«Y Nunca Volvió A Suceder…» incluye dos mini-cómics en los que Sam Alden juega con el tiempo para paralizar dos retratos generacionales y emocionales.
Las posibilidades del ritmo dentro del cómic son infinitas… Y, desgraciadamente, no del todo exploradas ni explotadas por toda una pléyade de autores que se limitan a repetir el modelo preponderante de fragmentación de la página en un conjunto simétrico de viñetas sobre las que es la cantidad de texto lo que determina la velocidad de lectura y, por lo tanto, el propio ritmo del cómic. En los últimos tiempos, sin embargo, el cómic occidental parece que se está mostrando más permeable a las sabias artes orientales del manga, donde la experimentación con el ritmo interno de las viñetas y de las páginas acercaría a los cómics nipones a todo ese audiovisual surgido de la estética videoclipera de la MTV (cuando el mítico canal emitía videoclips, se entiende).
Claro que hay excepciones. En los últimos tiempos, varios autores han jugado la carta del mutismo para eliminar de la ecuación el texto como generador de ritmo y establecer ellos mismos la velocidad de lectura a partir de la iconografía puramente visual. Me estoy refiriendo a casos como el del «Pinocchio» de Winshluss o el del reciente ganador del Premio FNAC Francia, «Un Océano de Amor«, de Lupano y Panaccione. A medio camino de la radicalidad nipona y de la aproximación arty europeista parece nadar «Y Nunca Más Volvió A Suceder…» (editado en nuestro país por La Mansión en Llamas), el debut en solitario de Sam Alden tras haber colaborado habitualmente en «Hora de Aventuras» y de haberse llevado dos premios Ignatz con sus historias «Hawaii 1977» y «Haunter«.
«Y Nunca Más Volvió A Suceder…» contiene dos historias que nada tienen que ver la una con la otra en lo argumental, pero sí en la esencia emocional y generacional.

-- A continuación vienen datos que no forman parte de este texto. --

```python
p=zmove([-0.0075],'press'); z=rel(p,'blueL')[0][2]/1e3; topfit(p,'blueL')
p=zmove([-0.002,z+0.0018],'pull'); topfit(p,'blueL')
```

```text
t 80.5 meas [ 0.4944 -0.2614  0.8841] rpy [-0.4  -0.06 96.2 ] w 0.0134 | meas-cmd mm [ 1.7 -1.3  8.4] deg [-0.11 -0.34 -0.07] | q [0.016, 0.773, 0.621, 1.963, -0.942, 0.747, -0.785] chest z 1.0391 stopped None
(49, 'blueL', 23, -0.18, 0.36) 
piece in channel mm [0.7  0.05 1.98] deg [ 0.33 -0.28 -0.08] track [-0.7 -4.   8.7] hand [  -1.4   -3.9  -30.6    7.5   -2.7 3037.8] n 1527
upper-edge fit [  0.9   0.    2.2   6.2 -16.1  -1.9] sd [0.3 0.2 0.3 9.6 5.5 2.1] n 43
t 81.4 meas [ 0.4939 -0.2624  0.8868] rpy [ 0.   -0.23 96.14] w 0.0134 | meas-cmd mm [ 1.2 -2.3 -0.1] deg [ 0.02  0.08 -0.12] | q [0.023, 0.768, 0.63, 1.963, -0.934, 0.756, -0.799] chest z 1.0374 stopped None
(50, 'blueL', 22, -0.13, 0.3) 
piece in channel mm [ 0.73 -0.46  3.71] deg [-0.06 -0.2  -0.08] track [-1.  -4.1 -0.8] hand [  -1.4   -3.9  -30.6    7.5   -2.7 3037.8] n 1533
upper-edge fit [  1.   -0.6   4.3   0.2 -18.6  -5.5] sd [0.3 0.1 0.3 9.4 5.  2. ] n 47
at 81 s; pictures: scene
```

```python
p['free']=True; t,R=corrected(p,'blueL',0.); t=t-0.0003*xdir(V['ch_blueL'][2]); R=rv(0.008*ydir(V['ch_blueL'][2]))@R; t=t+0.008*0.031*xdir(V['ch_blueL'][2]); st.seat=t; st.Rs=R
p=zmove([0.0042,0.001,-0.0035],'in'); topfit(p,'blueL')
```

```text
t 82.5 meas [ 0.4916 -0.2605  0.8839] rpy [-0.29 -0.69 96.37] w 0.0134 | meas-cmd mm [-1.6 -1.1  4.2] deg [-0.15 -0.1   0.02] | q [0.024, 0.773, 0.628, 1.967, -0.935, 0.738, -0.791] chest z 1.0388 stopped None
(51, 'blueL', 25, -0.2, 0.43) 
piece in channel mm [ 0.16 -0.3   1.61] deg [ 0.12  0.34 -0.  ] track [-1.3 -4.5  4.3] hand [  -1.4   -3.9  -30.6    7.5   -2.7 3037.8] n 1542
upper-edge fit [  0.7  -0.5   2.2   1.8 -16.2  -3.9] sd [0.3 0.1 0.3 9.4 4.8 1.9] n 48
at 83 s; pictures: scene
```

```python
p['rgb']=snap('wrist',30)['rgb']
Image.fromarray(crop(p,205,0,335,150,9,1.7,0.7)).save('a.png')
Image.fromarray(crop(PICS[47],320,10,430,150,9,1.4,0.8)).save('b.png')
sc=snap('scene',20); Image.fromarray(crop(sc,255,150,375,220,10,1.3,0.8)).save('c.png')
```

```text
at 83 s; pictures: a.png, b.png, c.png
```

La primera de ellas es precisamente esa «Hawaii 1977» mencionada más arriba, y también el puñetazo más certero de Alden sobre el corazón de los lectores más adormilados. No quiero incurrir en spoilers que maten la belleza de una historia minimalista e impresionista de primeros amores y recuerdos que te acompañan para toda la vida, pero se hace necesario poner sobre la mesa la hermosa capacidad del autor para, después de un arranque clásico, ocupar páginas y más páginas con la persecución del protagonista hacia el objeto de su amor: una carrera que puede ocupar dos minutos en la vida pero que en el cómic se alarga a razón de viñeta por página. Es evidente que Sam Alden juega con algo que también ocurre en la vida real: el tiempo como chicle que se alarga o se encoge dependiendo de la importancia de lo vivido. Eso que a veces decimos de «fue un segundo que parecieron diez años» y que sólo lo aplicamos a momentos como el descrito en «Hawaii 1997«: instantes fugaces que nunca más volverán a suceder, pero que se mantendrán en nuestra memoria fotograma a fotograma. A cámara lenta.
«Y Nunca Más Volvió A Suceder…» contiene dos historias que nada tienen que ver la una con la otra en lo argumental, pero sí en la esencia emocional y generacional.
«Anime«, el segundo relato incluido en «Y Nunca Más Volvió A Suceder…«, aplica de nuevo un recurso similar pero con un objetivo diferente. En este caso, Alden aborda la historia de una chica algo «rarita» (para que nos entendamos: una friki que vive su pasión por el manga como algo tan insano que acaba por perder de vista la relación entre realidad y ficción… Todos hemos conociodo a algun@ de est@s) que ahorra obsesivamente para costearse un viaje a Japón, que es el lugar en el que sueña ser comprendida por fin. El autor plasma el viaje como una sucesión de estampas que circulan sin pena ni gloria y en las que, finalmente, la protagonista es asimilada como espectadora más, como elemento externo incapaz de armonizar con lo que tiene delante. Es esta una historia profundamente triste con un final que no hace más que ratificar esa misma tristeza existencial. Pero, al fin y al cabo, ¿no es este tipo de tristeza existencial el principal virus de una generación repleta de seres desconectados de la sociedad y conectados -virtualmente- a búsquedas de Santos Griales totalmente ficticios?
Ambas historietas son trazadas por el pulso de Sam Alden con ilustraciones que parecen beber del universo en eterno movimiento de Plimpton pero en versión todavía más brumosa, más desdibujada, más ambigua en unas formas que a veces son meros indicios icónicos que piden al lector una actitud activa a la hora de re-imaginar lo que está viendo, fortaleciendo más todavía su relación con lo leído y visto. Al fin y al cabo, ¿no es cuando nos imaginamos las cosas a nuestra manera cuando acaban fijadas con mayor profundidad a nuestra memoria?